The Court dismissed the Government’s objection. First, it observed that the applicant stated that the monitoring of his meetings with his lawyer had violated his right to private life before the Constitutional Court. Second, the Court recalled that “confidentiality of the lawyer-client relationship being a fundamental rule which can only be derogated from in exceptional cases” (§ 17). Furthermore, in view of the long period during which the applicant’s meetings with his lawyer had been monitored (July 2016 – March 2018), the Court disagreed that the disadvantage suffered had been insignificant.
(b) Merits
The Court recalled that it had already found in previous cases that the legal basis on which the measure was based (section 6(1) (d) of Decree no. 667) “was liable to be arbitrary and incompatible with the requirement of lawfulness” (§ 22) in view of the wide discretion it gave to public prosecutors in imposing restrictions on prisoners’ communication with their lawyers (see Canavcı and Others v. Türkiye (nos. 24074/19 and 2 others, §§ 101-106, 2023).
The Court found that the “absence of any safeguards against arbitrariness” (§ 23) in the legal basis invoked was not justified by the authorities in their derogation under Article 15 of the Convention, in the aftermath of the attempted coup d’État.

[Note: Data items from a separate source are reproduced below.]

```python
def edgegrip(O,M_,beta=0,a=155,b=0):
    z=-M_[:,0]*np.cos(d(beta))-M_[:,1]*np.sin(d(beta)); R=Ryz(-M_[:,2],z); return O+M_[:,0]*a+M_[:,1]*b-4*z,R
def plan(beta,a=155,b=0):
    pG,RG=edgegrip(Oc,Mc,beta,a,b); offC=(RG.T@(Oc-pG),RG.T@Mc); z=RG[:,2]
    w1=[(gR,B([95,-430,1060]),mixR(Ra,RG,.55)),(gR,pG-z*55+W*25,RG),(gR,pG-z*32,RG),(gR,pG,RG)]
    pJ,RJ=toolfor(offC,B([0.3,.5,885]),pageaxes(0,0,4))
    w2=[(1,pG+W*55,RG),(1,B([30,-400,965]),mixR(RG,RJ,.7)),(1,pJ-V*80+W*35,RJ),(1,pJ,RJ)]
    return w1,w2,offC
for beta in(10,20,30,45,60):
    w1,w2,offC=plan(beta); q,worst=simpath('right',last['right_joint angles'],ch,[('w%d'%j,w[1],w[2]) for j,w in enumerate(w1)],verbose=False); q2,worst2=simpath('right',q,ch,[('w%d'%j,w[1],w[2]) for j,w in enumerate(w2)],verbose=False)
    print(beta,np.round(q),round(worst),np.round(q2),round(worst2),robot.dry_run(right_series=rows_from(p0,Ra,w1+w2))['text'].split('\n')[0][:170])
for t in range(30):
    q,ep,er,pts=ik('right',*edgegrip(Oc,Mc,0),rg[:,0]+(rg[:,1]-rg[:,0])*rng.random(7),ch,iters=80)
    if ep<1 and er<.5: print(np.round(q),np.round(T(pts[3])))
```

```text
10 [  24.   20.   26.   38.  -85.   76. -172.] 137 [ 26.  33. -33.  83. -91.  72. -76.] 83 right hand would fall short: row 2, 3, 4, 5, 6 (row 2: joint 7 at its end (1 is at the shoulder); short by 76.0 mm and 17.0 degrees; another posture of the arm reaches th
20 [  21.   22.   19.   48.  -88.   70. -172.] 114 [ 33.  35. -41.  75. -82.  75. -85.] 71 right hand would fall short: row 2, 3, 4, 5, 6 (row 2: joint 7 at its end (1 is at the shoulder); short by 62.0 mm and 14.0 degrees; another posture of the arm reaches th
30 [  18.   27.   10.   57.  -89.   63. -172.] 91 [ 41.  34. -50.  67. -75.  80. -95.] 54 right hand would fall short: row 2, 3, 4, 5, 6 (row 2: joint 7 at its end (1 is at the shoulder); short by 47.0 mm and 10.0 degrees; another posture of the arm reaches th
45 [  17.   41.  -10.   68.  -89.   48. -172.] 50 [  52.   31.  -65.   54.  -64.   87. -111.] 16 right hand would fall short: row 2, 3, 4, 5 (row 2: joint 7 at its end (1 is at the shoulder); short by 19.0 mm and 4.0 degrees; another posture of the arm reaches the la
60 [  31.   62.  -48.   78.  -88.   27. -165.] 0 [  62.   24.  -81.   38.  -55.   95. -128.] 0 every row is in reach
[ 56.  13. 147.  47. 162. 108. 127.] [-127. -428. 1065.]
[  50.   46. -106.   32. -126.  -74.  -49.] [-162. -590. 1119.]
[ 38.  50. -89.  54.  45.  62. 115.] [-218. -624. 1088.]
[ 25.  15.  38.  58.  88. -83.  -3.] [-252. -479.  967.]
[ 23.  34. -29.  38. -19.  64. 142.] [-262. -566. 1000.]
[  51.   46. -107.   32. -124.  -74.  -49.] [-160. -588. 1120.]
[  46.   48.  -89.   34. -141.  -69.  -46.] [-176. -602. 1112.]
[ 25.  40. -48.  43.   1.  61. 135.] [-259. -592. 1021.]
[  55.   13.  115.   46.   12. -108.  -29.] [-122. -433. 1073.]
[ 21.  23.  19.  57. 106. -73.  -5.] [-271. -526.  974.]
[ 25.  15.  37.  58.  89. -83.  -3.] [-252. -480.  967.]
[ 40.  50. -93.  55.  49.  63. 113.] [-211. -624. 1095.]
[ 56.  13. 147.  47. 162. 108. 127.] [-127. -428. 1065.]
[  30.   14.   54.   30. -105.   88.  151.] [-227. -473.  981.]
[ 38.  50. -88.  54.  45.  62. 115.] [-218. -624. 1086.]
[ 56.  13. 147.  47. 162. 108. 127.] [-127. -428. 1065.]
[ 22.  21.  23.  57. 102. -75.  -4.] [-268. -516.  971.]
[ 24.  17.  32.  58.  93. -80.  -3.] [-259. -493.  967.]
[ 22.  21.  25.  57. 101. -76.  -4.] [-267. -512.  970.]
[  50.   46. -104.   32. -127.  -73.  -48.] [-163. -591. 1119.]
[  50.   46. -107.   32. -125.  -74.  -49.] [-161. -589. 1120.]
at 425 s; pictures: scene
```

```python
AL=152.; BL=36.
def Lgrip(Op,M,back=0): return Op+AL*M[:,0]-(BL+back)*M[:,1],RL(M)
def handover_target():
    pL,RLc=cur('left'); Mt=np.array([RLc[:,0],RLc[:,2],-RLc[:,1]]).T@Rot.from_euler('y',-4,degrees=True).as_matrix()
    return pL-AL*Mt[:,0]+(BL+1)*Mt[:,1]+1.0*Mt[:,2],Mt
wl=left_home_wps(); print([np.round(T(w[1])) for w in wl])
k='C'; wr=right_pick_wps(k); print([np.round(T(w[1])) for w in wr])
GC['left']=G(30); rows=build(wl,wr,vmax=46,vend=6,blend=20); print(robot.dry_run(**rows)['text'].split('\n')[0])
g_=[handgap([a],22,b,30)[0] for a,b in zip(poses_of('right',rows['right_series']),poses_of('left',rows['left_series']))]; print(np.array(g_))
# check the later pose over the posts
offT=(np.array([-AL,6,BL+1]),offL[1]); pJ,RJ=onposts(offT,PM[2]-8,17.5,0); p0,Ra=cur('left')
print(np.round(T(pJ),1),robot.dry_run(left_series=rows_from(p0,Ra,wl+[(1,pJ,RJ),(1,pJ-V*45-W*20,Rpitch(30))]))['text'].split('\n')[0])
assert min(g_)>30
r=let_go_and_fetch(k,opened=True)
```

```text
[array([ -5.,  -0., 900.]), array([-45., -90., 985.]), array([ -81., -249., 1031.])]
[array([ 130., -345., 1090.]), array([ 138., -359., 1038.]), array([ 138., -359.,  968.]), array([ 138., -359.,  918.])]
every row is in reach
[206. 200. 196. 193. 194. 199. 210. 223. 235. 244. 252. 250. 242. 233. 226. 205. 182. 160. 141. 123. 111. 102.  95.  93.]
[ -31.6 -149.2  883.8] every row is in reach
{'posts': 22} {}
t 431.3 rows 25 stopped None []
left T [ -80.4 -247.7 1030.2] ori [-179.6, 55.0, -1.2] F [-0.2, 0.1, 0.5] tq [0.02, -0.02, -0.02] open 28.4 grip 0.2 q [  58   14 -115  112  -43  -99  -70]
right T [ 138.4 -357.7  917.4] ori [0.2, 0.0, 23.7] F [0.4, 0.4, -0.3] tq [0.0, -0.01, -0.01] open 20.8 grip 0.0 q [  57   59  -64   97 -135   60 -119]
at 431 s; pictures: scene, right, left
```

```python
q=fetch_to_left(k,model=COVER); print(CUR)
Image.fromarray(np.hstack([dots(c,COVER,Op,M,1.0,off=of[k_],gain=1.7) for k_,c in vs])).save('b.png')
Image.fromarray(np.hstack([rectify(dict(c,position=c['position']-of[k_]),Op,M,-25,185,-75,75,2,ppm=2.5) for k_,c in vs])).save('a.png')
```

The Court considered that it has dealt with the main legal questions raised by the case and that there is no need to examine the remaining complaint (monitoring by prison authorities of the documents exchanged between the applicant and his lawyer during their meetings in prison).
Conclusion ■ Violation of Article 8
Article 41 ■ EUR 9,750 in respect of non-pecuniary damage.